Il ballottaggio è un’altra partita e non può essere considerata una partita di ritorno. La lezione di Favara trasmette un punto fondamentale: la scelta del candidato. Una scelta che si fondi sulla identità dello stesso, sul sentiment che la gente su di esso ha.

Sciacca vive una situazione politicamente appannata. Un centrodestra non perfettamente definito e nel quale emergono diverse aspirazioni che non trovano una sintesi. Un centrodestra che fa distinguo anziché amalgama.

Ma c’è anche un Pd che porta sulle spalle cinque anni di sindacatura e un monocolore in giunta il cui risultato è ben pesato dalla gente. Non è, di certo, un peso favorevole.
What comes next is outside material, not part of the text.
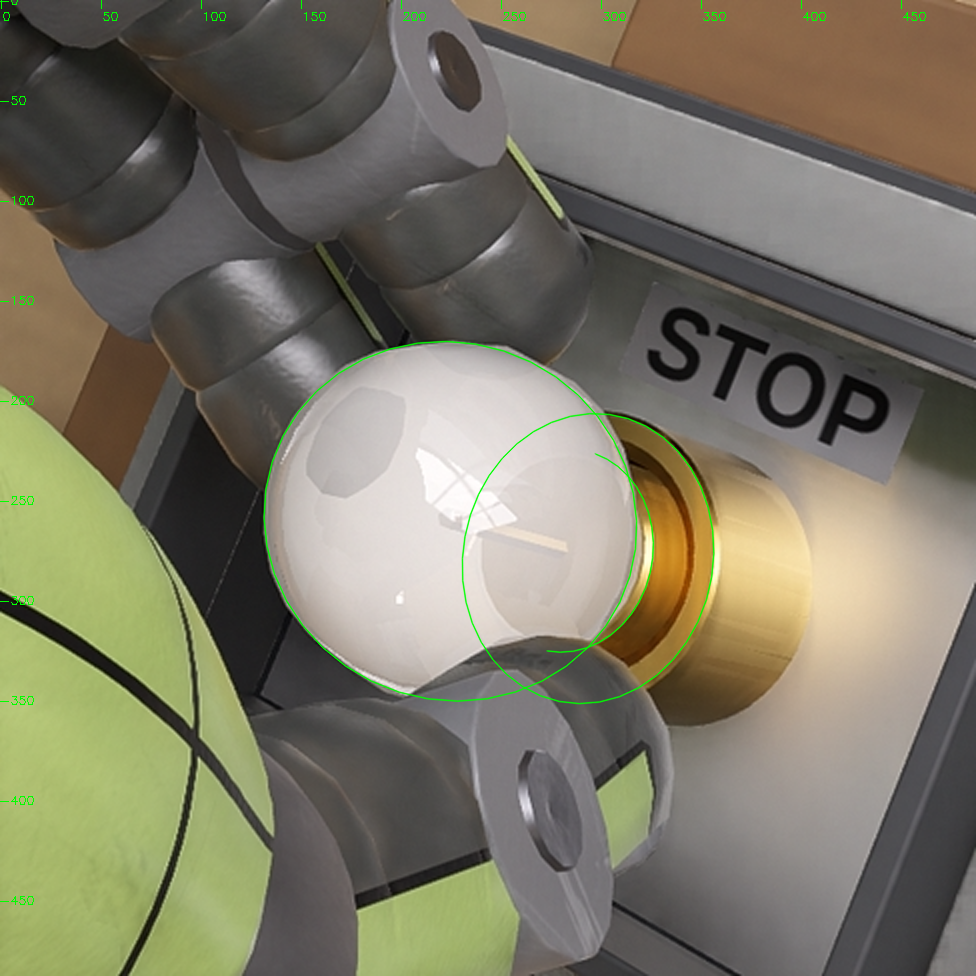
Il M5S è scomparso, è rimasto il superstite Alessandro Curreri. C’è il movimento Mizzica con l’unico consigliere Fabio Termine, il quale ha sentenziato pesanti condanne sulle spalle del Pd, dell’attuale sindaco e della coalizione che sostenne Francesca Valenti. Per Fabio Termine non sarà facile dare un colpo di spugna alle sue invettive, far finta di  niente e, a braccetto con Pd e residuo pentastellato, far campagna elettorale.
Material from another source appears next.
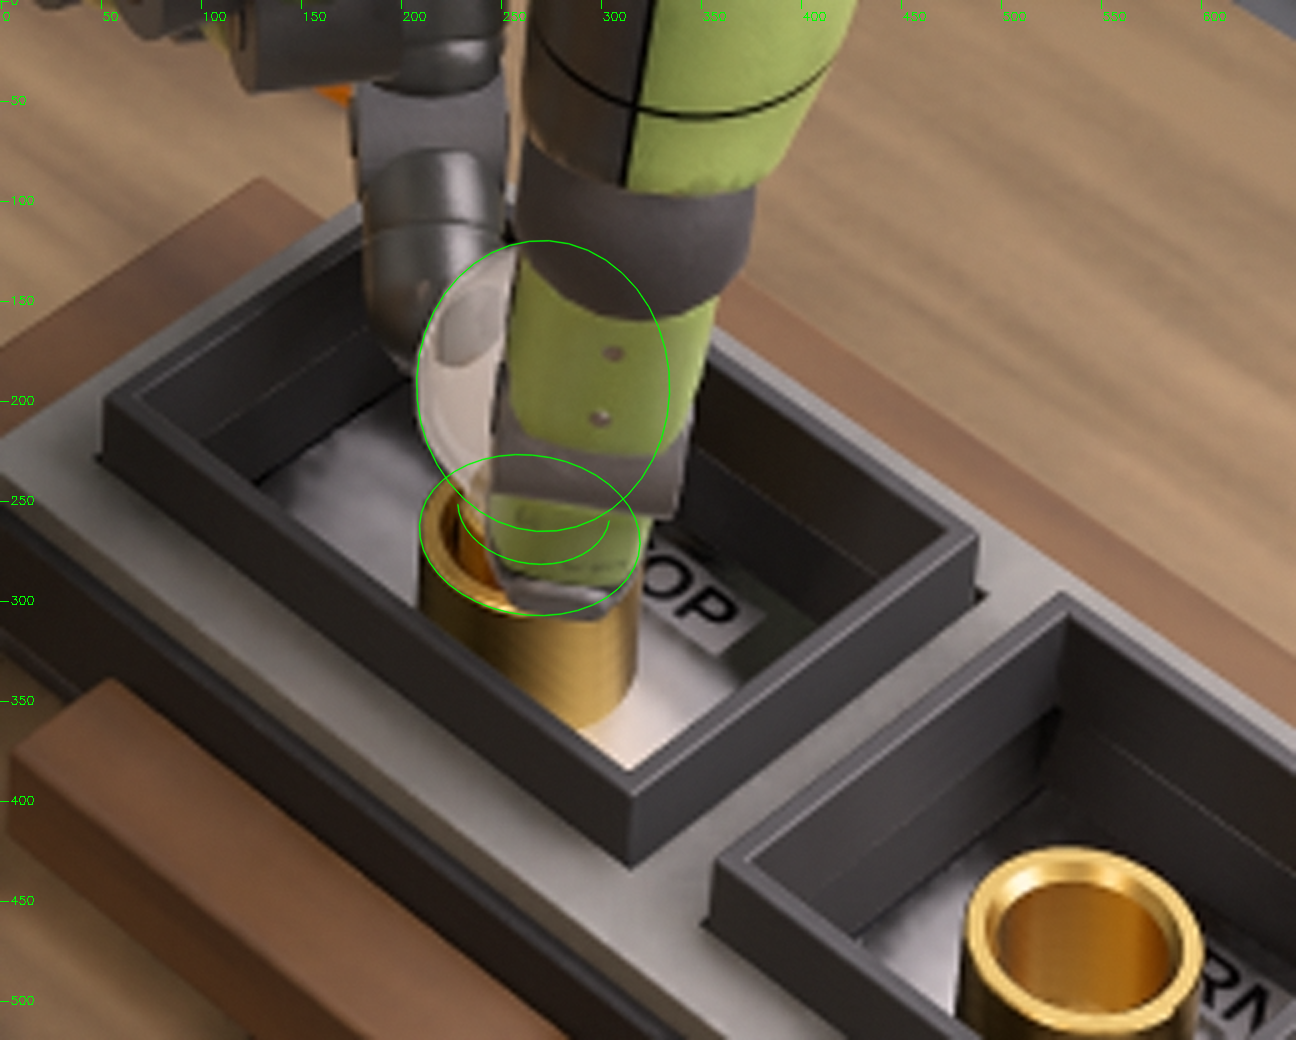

Ecco perché Favara è un manuale da studiare e analizzare attentamente, nella consapevolezza che ieri non esiste più e il contesto elettorale di oggi è cambiato. La gente è davvero incazzata e lo dimostra con il 50% di astensione.

Sciacca necessita di una evoluzione politica innovativa, rompendo schemi tradizionali, mettendo in soffitta vecchi rancori, invidie e vocazione a sentenziare su tutto e su tutti. Sciacca ha bisogno di una visione che guardi per almeno un decennio la sua capacità di riprendersi e riprogrammarsi. La qualità dei servizi è talmente scadente e, a tratti inesistente, che danneggia la sua primaria stella polare da seguire: il turismo.

Siamo all’anno zero per la qualità di vita e di servizi. Serve una programmazione di lunga gittata i cui cardini devono non solo essere condivisi dalla politica ma perpetrati nel tempo. Ma a Sciacca domina la cultura di distruggere ciò che si è iniziato. Sindacatura dopo sindacatura. I risultati sono fin troppo evidenti.